The poem starts with the idea that if the oppressed black people have to die, they should not die like “hogs”. They should fight for their cause and not give in to the brutality executed on them.

Hogs or pigs have the most unfateful death since they are slaughtered mercilessly for their meat.

He further urges his community to be rebellious. He mentions that he does not wish to be mocked.

The mention of the dogs brings forward the stark difference between a hunter and a hunted. Dogs fight till their last breath and never give up. They mock their prey and know that they are easy to kill.

Similarly, the poet highlights that his race should strive for their cause and not be mocked by the ones ready to prey on them.

Lines 5-8

“If we must die, O let us nobly die,

So that our precious blood may not be shed

In vain; then even the monsters we defy

Shall be constrained to honor us though dead!”

These lines reiterate the message of dying with honour. The poet embarks on the idea that their blood should not be lost. They will fight for their freedom and give their lives if they need to.

They should strive towards freedom with strong determination. Even the oppressors should feel a sense of respect towards their zeal and honour them.

They should not shed even a single drop of their blood meaninglessly, and their resolution should be powerful enough to be acknowledged even by their oppressors. Their bravery should set a milestone.

Their voice and struggle should be looked up to and be the benchmark for future generations.

By referring to the oppressors as “monsters”, he depicts the severity of the torture inflicted upon them. The white population was vicious towards black Americans.

Although this period witnessed a change towards the treatment of black Americans, it was only limited in the books. The reality was far from the change and was completely different.

Lines 9-14

“O kinsmen! we must meet the common foe!

Though far outnumbered let us show us brave,

And for their thousand blows deal one death-blow!
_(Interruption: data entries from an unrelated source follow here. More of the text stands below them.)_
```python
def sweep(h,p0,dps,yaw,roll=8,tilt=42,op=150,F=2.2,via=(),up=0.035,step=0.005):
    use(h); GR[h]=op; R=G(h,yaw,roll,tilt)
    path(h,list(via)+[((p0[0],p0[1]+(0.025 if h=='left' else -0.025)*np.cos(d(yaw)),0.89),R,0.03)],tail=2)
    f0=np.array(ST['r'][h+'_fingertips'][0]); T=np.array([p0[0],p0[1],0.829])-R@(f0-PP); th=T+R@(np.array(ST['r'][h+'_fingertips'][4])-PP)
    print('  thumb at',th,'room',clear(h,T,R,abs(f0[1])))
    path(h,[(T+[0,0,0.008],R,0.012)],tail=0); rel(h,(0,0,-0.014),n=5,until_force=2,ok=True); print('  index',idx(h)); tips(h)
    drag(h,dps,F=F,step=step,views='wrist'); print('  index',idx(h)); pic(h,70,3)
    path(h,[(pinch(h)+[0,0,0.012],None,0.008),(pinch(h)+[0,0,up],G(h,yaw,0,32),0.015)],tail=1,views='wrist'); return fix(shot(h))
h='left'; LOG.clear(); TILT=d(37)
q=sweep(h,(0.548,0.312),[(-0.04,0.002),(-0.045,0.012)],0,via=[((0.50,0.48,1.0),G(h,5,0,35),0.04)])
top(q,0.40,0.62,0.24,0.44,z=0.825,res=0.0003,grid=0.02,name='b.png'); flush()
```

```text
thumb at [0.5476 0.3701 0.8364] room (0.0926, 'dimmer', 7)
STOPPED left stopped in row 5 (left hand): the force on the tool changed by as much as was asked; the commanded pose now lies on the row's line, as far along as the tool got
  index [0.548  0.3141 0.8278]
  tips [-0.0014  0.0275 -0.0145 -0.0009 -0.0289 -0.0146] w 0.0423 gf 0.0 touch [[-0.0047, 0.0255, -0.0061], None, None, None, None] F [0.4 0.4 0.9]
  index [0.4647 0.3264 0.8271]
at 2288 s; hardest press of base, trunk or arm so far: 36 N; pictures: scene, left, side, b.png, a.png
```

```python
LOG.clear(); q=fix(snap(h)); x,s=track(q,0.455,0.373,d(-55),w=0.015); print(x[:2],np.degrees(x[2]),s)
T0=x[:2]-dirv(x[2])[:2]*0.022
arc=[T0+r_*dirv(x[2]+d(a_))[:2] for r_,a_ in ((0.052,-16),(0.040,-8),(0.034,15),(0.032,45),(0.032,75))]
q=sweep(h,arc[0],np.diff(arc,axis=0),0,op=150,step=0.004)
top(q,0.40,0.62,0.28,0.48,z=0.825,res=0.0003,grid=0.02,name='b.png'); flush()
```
What though before us lies the open grave?

Like men, we’ll face the murderous, cowardly pack,

Pressed to the wall, dying, but fighting back!”

The poet calls the people of his community to face the oppressors with might and conviction. Although they are more in number than the poet’s community, they should not submit to them but put up a strong fight.

He encourages them to take up the situation heads on and not be afraid. He says that if they have to die, they should die with a purpose and not get doomed in the ruins of time.

He wants his people to unite and fight together. He calls the white population a “murderous, cowardly pack” and highlights that they are inevitable and can be defeated.

The phrase “open grave” characterises the fact that the end of the struggle is inevitable death. The poet knows about the futility of the course of their struggle. He knows that the end will be met by death.

Although there is death stored for them, it should not deter them from persisting till the end.